I personally believe that communications from the school to students should be handled in an assembly or at the house and class level. Children of every age will have questions. Perhaps discussion will be part of getting the message out as well. An adult member of faculty or staff giving out an announcement teaches our students another important life lesson: they need to listen and pay attention to instructions. And in the likely event that they don't hear what is being said or do not understand what is being said, the adult leading the house or class following the assembly will be able to explain what was said as well as answer any questions.
Young children will respond positively to posters and may even be able to create the posters you need to put up around your school buildings to publicize an event.
Most parents will appreciate non-emergency communications via email. I recommend separate weekly emails from the school office and teachers as an effective means of keeping everybody on the same page. Keep your weekly emails brief and to the point. Always include a photo. With smartphones, photos are easy to take and add to your communications.
What about emergency communications? You absolutely must have a system for sending text messages to every parent's smartphone in the event of an emergency. K12Alerts or similar software is worth every penny. I understand that your community will tune in to the morning news or scan the school's website if bad weather is forecast. But what if the unthinkable happens at 11:45 a.m. on a Wednesday morning? You need to alert parents instantly. If you do not have the budget for a proprietary software application to alert your parents in an emergency, then put in place a 21st-century version of the old telephone round robin. Here's how it works: the school texts one parent in each class who has taken on the responsibility for always being available.
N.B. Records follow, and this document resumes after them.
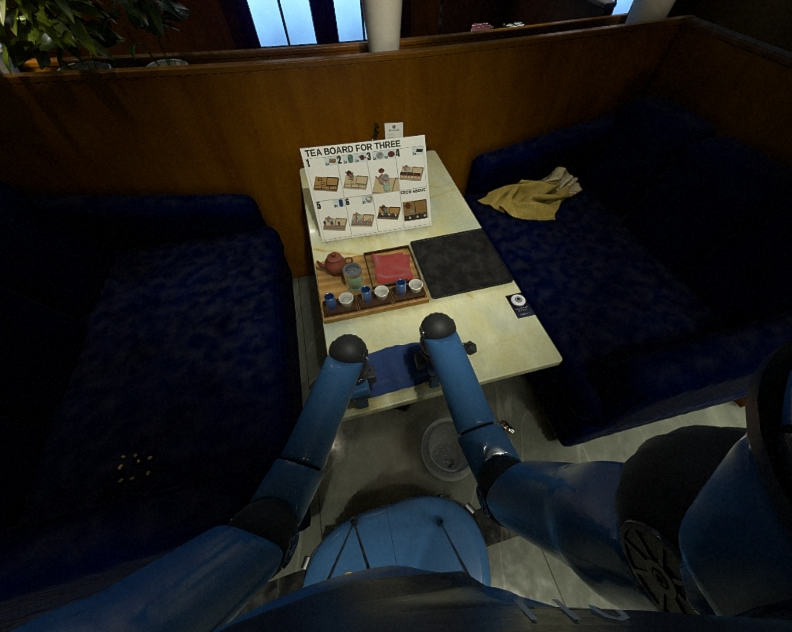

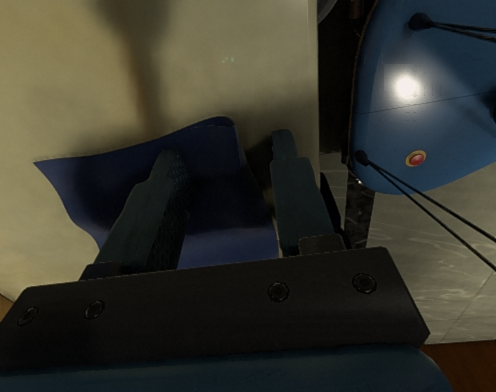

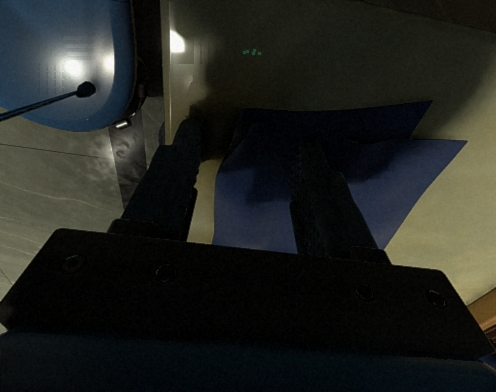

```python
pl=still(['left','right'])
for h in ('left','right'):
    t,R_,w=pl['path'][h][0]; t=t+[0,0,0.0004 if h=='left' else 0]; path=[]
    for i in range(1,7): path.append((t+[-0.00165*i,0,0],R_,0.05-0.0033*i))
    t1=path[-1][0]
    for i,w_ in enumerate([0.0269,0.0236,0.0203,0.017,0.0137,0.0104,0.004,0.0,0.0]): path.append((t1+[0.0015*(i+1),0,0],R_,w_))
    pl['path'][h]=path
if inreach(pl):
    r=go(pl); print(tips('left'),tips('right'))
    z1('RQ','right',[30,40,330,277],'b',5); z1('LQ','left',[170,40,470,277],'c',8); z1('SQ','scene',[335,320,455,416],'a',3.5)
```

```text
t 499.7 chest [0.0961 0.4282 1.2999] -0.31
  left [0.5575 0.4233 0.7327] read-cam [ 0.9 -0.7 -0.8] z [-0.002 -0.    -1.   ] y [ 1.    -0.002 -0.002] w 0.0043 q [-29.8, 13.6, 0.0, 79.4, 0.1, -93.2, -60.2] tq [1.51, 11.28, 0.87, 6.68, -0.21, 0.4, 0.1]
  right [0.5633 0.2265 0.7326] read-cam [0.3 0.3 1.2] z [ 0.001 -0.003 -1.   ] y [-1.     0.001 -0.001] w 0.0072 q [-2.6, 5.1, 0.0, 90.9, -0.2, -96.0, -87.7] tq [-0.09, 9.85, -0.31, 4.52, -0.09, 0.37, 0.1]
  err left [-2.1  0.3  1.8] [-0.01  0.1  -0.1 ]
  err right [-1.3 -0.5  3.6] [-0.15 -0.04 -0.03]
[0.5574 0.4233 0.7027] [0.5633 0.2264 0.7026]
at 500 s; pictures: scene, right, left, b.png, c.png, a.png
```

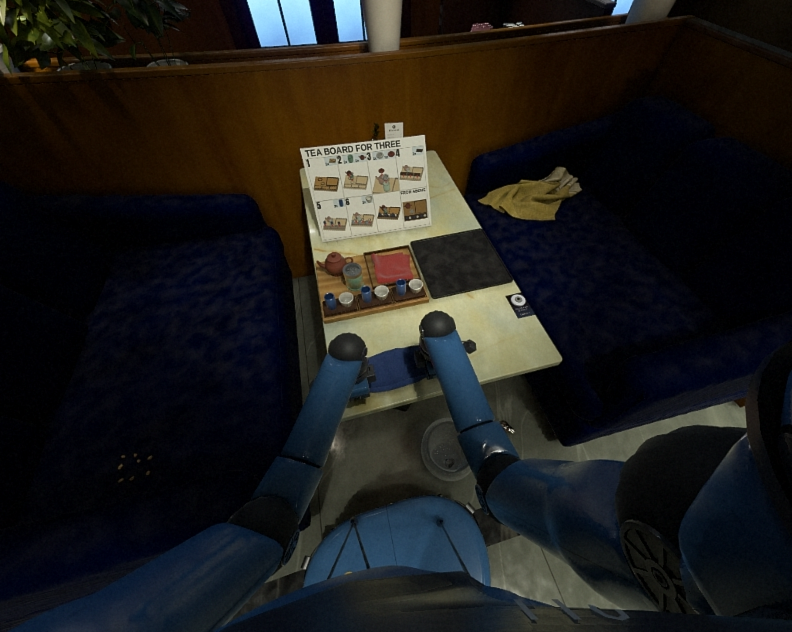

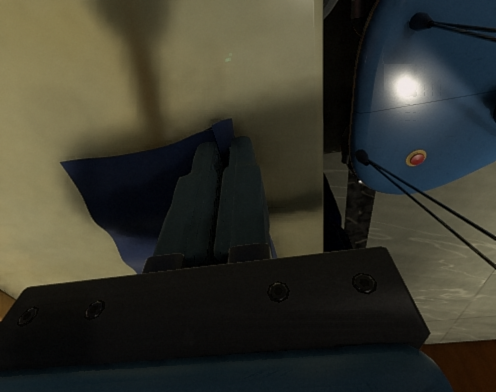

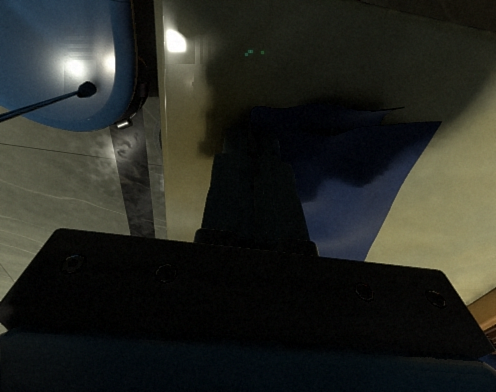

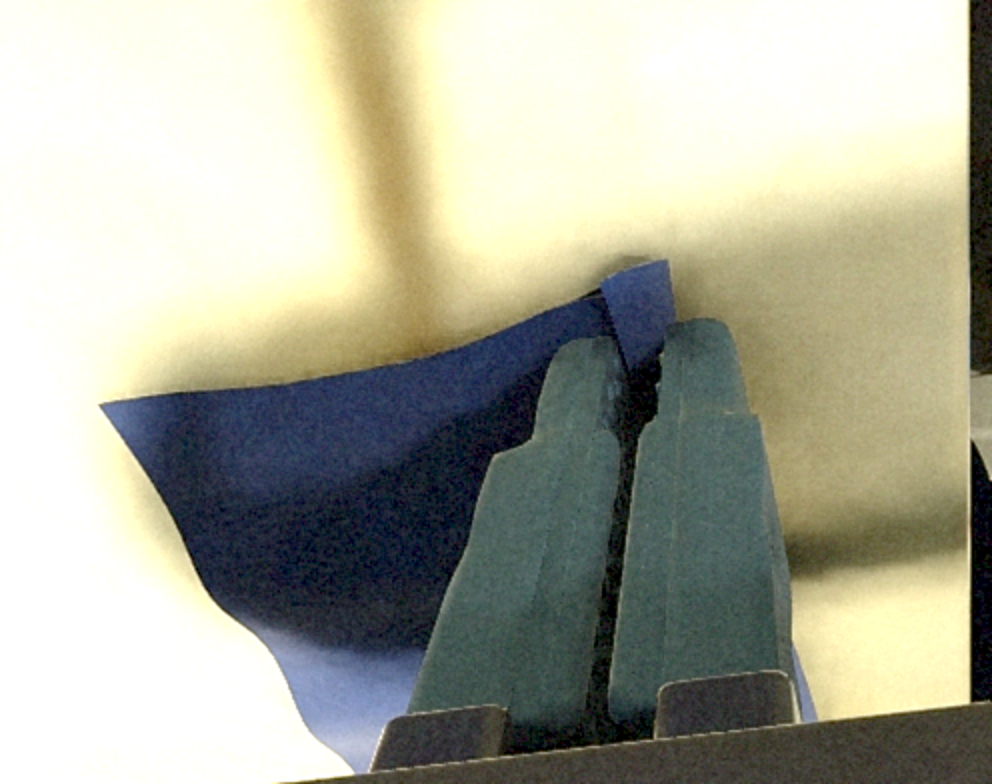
That designated parent then forwards the school's message to half of the class parents including one parent who forwards the message to the other half of the class. Texting is virtually instant. It leaves a trail. You must have some form of an alert system in place.
By now you are probably wondering what any of this has to do with marketing. It has everything to do with it. Remember how I said that we have to control the message? It starts at the top and works its way throughout your community. Your message is clear, consistent, and authoritative. Furthermore, because you have varying age groups within your community you have taken extra care to ensure that the younger, easily distracted members receive the message as well as have it explained to them. This short video underscores the importance of clarity and conciseness in your communications.
You will inspire confidence in the adult members of your community with clear, consistent, and authoritative communications. The adult members of your community probably will take all of your smooth, efficient messaging for granted, of course. But think of all the goodwill which you will generate. Your faculty and staff will know what is going on and what is expected of them.
Your biggest fans of clear, consistent, and authoritative communications will be your parents. Parents who feel their school is well-run, as well as a place where their children are getting a fantastic education, will be your very best advertisement.
To sum up, in this second article about Marketing the Small Private School we have focused on laying the foundation for a uniform marketing strategy for your school. The next article in this series, Marketing the Small Private School: Communicating Outside Your Community, will offer some suggestions for reaching outside your immediate school community. Yes, we will discuss some ways of selling your school. That is, after all, what marketing is all about.